The Kids Call it Karma
Rating: R for the entirely gratuitous second paragraph.
The morning of the trial dawned dark and blustery. Wet gusting winds from the southeast almost certainly promised rain off the Atlantic by lunchtime. Rain Wolfe opened his eyes to a grey sky and a hint of a roll of distant thunder. It was a morning to curl up together and sleep in, but not this time. He snuggled closer to Dylan and tried not to tell himself he was maybe doing it while he still could. Dee's eyes flickered open at the touch and blinked lazily.

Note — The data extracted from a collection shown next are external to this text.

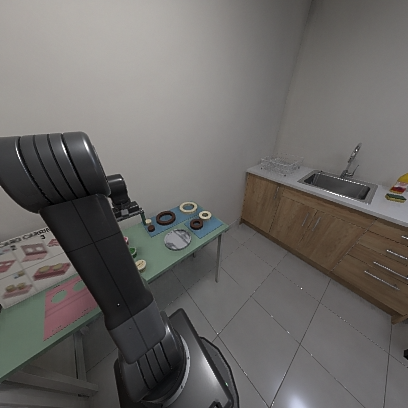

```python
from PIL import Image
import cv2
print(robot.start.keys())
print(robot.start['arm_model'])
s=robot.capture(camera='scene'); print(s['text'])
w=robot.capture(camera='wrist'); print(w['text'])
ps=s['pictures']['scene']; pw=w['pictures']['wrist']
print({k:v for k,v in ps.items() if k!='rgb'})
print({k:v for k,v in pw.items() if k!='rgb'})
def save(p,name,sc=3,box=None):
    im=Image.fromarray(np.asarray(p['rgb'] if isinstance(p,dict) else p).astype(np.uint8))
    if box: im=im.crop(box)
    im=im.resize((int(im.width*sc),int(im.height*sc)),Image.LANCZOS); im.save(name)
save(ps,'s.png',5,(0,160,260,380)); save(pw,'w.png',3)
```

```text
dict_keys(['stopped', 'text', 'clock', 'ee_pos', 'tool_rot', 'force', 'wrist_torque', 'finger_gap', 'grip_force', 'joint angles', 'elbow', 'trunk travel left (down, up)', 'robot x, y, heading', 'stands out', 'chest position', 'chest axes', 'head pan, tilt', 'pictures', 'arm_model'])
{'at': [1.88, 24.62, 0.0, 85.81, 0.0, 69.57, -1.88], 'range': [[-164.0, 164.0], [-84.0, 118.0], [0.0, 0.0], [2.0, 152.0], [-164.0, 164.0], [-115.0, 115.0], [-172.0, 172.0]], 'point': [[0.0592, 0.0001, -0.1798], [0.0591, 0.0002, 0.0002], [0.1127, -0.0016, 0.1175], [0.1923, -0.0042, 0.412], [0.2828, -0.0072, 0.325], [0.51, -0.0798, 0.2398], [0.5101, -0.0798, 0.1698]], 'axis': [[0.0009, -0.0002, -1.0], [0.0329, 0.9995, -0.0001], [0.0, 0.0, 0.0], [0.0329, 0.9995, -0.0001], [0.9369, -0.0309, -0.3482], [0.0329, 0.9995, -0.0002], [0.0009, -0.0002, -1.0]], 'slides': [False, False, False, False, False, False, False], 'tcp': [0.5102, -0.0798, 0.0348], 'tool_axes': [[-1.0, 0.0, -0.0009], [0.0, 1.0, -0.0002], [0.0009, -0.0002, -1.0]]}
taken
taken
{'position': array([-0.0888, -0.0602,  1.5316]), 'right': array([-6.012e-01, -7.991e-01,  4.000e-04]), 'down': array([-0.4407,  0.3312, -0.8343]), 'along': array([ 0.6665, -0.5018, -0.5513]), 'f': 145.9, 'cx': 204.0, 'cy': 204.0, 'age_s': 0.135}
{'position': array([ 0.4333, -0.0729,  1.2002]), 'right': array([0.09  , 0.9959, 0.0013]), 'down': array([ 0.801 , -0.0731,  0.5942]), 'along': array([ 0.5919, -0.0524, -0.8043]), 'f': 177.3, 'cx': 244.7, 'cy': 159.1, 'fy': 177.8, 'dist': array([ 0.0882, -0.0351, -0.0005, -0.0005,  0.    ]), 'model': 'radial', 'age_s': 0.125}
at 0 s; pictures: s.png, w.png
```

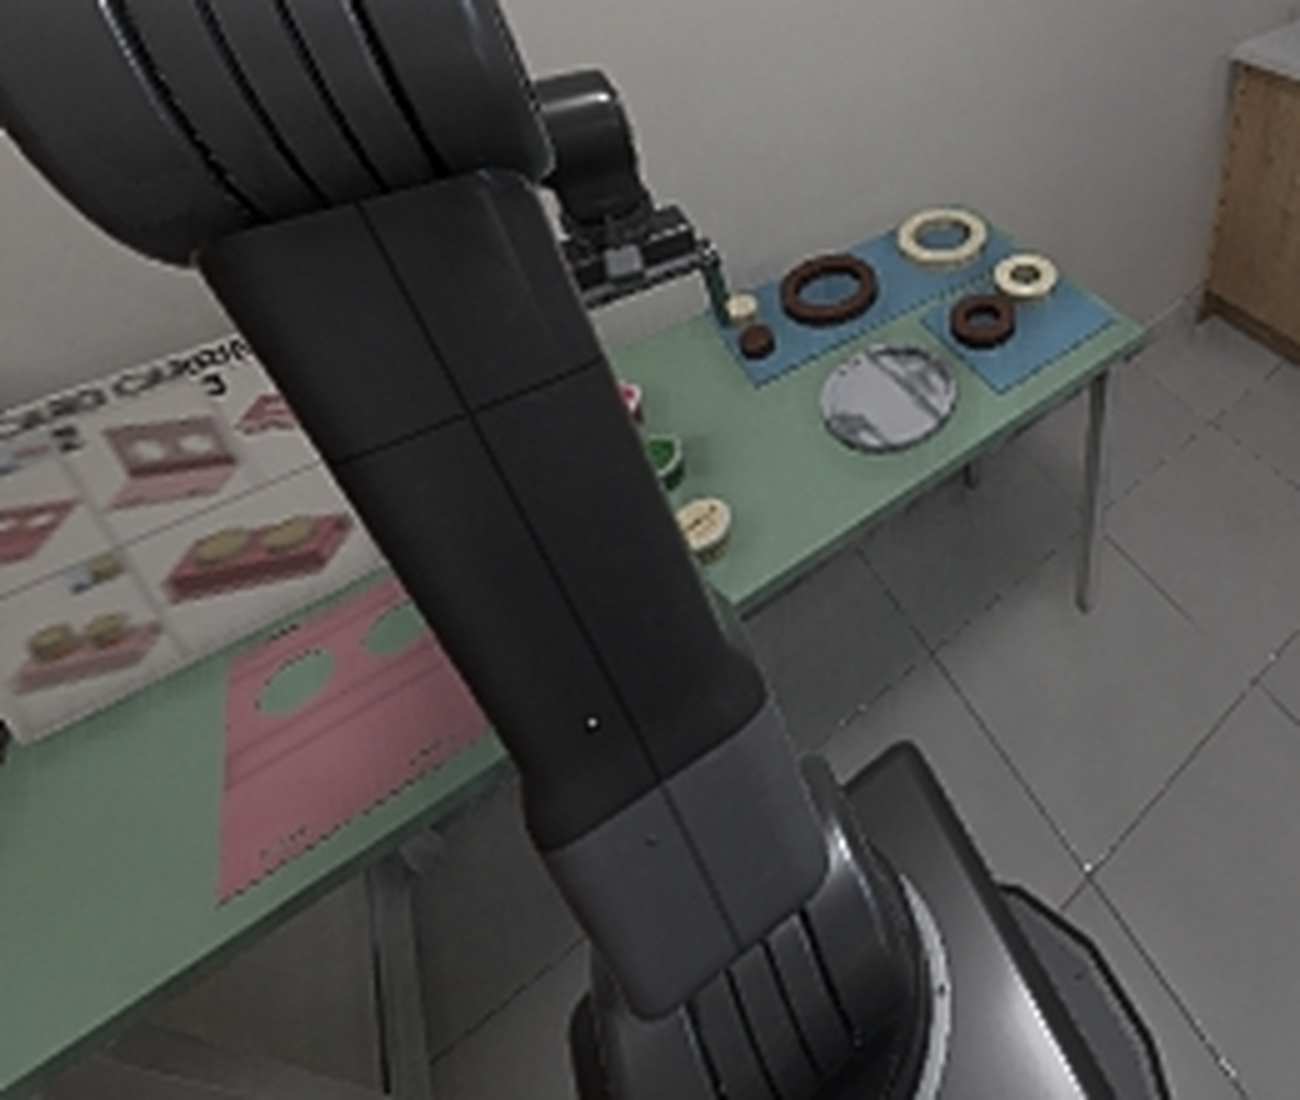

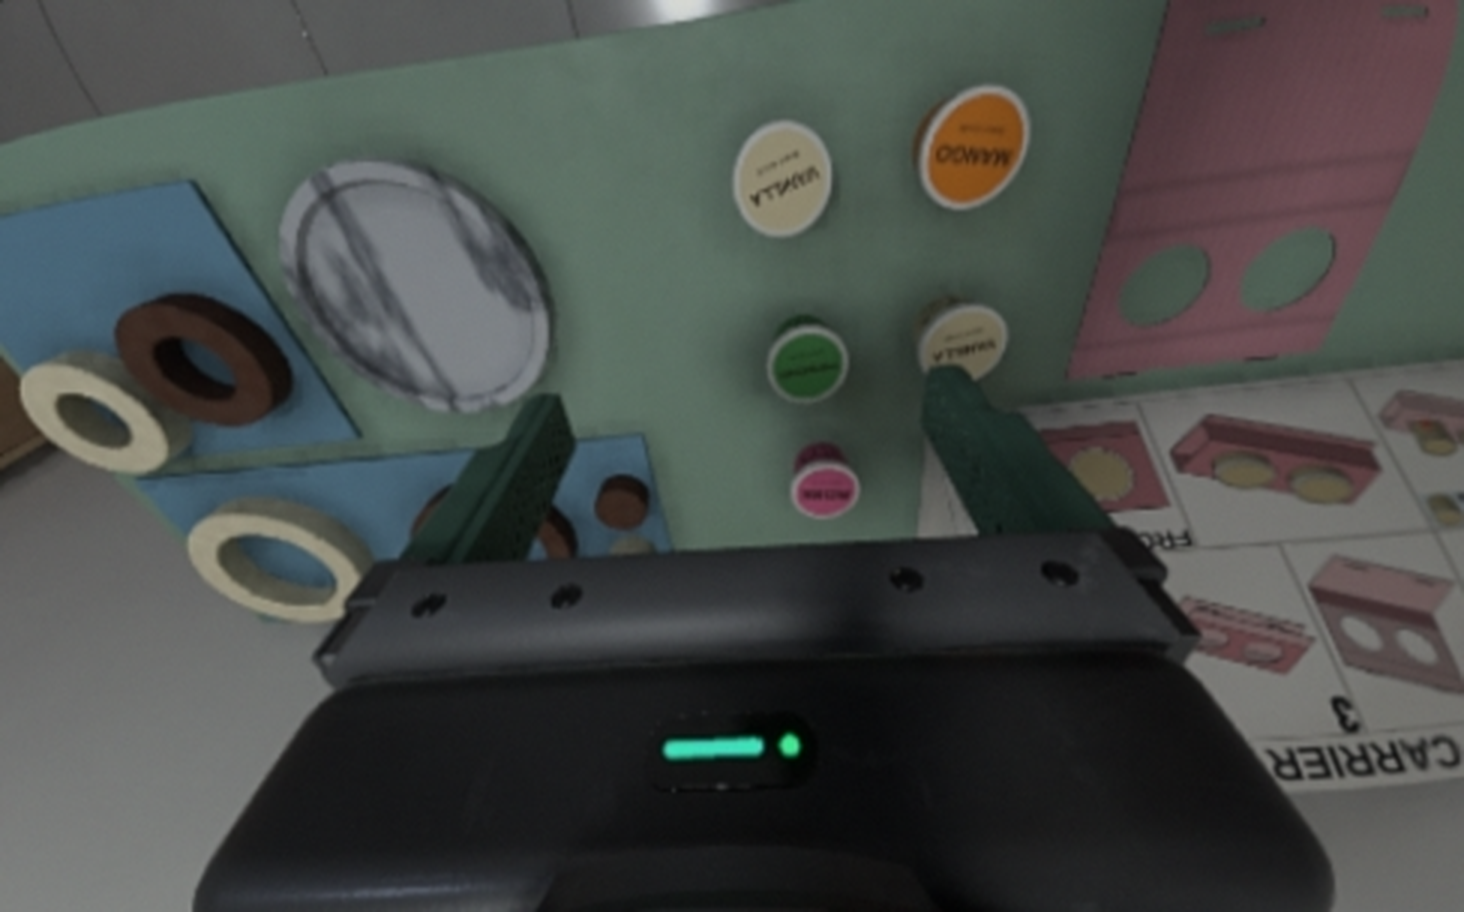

Sometimes Dylan's eyes were crystalline like green jewels, or cold like old glaciers. Now with the pale morning light slanting across the room they were liquid pools of absinthe, and needy. Rain knew what he needed. He knew all the complexities of his partner's moods, all the scars he'd accumulated and how to sooth them when they ached. He kissed Dee's cheek gently, kissed down to his chin and his throat, then slipped an arm across his broad cool back and moved over him. Dylan sighed, arched and shifted to make room for him.
Shower, breakfast and a taxi ride later they arrived at the Hero Corps HQ in Steel Canyon. Dylan wore tidy chinos with a dress shirt a jacket and borrowed tie that Rain had tied for him and that he kept tugging at. Rain wore his black working costume. He wanted the court to remember what they owed him.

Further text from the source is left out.